How I think it will all play out…First, another good yarn from Bloomberg.

Representatives of five of Wall Street’s dominant investment banks gathered around a blonde wood conference table on a February night almost three years ago. Their talks over take-out Chinese food led to the perfect formula for a U.S. housing collapse.

… While the group of five banks had packaged billions of dollars in subprime-based securities, in February 2005 none was among the leaders in the home-equity bond business. Countrywide Securities, RBS Greenwich Capital Markets, Lehman Brothers Holdings Inc., Credit Suisse Group and Morgan Stanley dominated the industry.

The banks wanted more mortgage-backed securities to sell to clients. Creating a standardized “synthetic” instrument, or derivative, would leverage small numbers of subprime mortgages into bigger securities. In this way, the firms could produce enough to meet global demand.

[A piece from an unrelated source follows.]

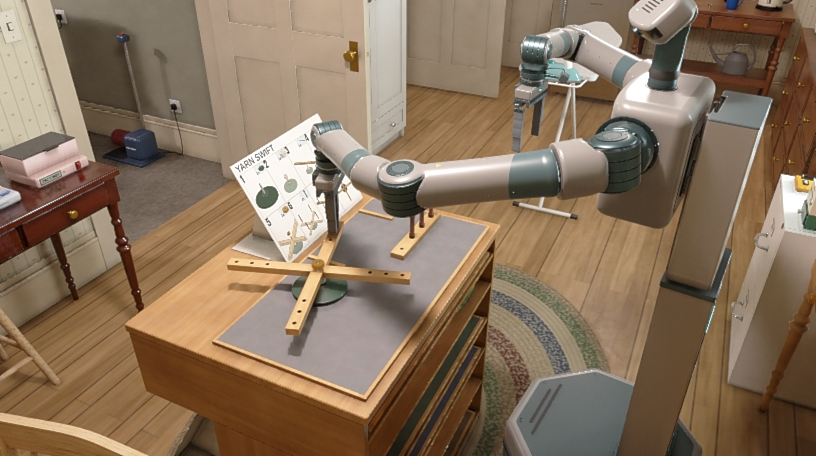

As for how this will play out, let me offer three scenarios.

1. Quick recovery. The liquidity crisis ends at the end of this month, when banks no longer need to worry about year-end window-dressing. Once the fraud loans have been cleaned out of the system, defaults start to slow down. Except in California, house prices start to rise by year end, as the slowdown in construction offsets the supply coming from foreclosures. Probability: 40 percent.

2. Severe recession in 2008-2009. The economy sinks under the weight of high oil prices, the liquidity crisis, and the loss of home equity. With unemployment rising, the default rate on mortgages keeps climbing. The economy experiences its worst recession in over 25 years. Probability: 25 percent.

3. Prolonged problems. Politicians keep fumbling the housing crisis forward. The economy grows, but slowly. House prices do not fall rapidly, but the market is very illiquid. In most of the country, home sales do not come back to normal until 2015. In California, it takes until 2020. Probability: 35 percent.